22.7.10

El Manhattan

A la vuelta de la esquina está un trocito de Nueva York. Lo mismo podría ser una fotografía. O lo mismo es una isla. O una suave brisa. Ahí está un bar —llamémoslo así— donde todos se encuentran con todos. Un lugar de los que apenas quedan. Allí cualquiera es un buen cliente. Cada vez que yo iba, tenía que pagar algo. Entrar allí es viajar de noche, recorrer mil kilómetros en la noche de la música. Todas las canciones suenan ahí de manera diferente con un delicadísimo roce. Ni tú mismo puedes ser como fuiste.

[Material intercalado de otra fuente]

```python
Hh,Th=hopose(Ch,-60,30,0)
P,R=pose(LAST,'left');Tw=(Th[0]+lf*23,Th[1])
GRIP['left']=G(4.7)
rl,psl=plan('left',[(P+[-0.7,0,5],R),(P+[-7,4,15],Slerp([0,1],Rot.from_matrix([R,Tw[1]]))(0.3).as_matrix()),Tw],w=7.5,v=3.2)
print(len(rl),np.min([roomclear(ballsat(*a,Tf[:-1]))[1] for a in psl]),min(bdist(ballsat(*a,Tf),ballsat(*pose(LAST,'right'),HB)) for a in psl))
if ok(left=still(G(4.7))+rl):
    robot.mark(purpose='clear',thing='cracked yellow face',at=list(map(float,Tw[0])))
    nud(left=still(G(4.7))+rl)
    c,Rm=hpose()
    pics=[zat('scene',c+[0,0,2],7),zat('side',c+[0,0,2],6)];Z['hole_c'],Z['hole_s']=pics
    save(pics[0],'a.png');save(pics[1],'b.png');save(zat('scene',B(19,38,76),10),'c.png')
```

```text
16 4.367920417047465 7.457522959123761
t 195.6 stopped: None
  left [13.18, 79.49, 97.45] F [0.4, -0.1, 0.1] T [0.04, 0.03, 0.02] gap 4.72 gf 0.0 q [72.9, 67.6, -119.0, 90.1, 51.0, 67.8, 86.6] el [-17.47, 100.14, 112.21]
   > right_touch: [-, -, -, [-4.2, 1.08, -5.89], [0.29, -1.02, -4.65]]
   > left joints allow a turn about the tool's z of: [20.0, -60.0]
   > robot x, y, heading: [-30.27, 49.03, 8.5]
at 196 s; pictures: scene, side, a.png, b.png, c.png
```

La pareja de enfrente ya no hablaba. La edad acentuaba la diferencia entre ellos y yo. El camarero tomó una servilleta blanca, la hizo chasquear como un latiguillo hasta envolverse la mano, luego tomó una botella de champán y como un maestro de ceremonias llenó dos copas mientras la banda, al otro lado de la barra y del tiempo, tocaba I Cover the Waterfront de Lester Young. El interior no era muy oscuro, pero evidentemente era oscuro y no había mucha gente. Nunca hay mucha gente.

Las miradas, con mayor o menor grado de disimulo, siempre convergen en Miguel. Todos parecen conocerle desde la más tierna infancia. Miguel sirve un copa con la sonrisa feliz y repetidos gestos de asentimiento que parecen decir: hola, queridos amigos, adiós, queridos amigos, etcétera. Miguel, que es muy discreto, se vuelve sobre sí mismo canturreando en voz baja, elegante de chaleco y pajarita, agazapado en su rincón de la barra, en su vida, un lugar encantador, su castillo de música. Estamos en el Manhattan, número cuarenta de la calle Olite.

Miguel es... no sé cómo decirlo. Tal vez más delgado en la oscuridad del lugar, pero en realidad no es tan delgado. Tal vez más callado, pero me bastaron un puñado de visitas para arrancar en la conversación y darme cuenta de que tampoco era más callado. Puede que tuviera los ojos pequeños. Casi todas las personas de mediana edad tienen los ojos pequeños. Y los barman, más. Un barman o un camarero de toda la vida. Puede que tuviera la cara entera un poco más redonda, como si estuviera, igual que antes, arrobado, atento y otra vez en un segundo plano, canturreando alguna canción como un hombre muy simpático y muy solo, o puede que no. Un hombre que atendía la barra bajo una oscuridad agavillada por centellas de luz acaramelada.

El Manhattan no es ni un bar ni una cafetería, es más que todo eso: un lugar por el que merece la pena pagar y beber y llorar. Un lugar que te pide que te quedes allí hasta el fin de la noche, a esa hora en que el día es un fantasma magnífico, viejo y solitario, penetrado por la bruma de una isla. No sé qué isla, pero una isla al fin y al cabo.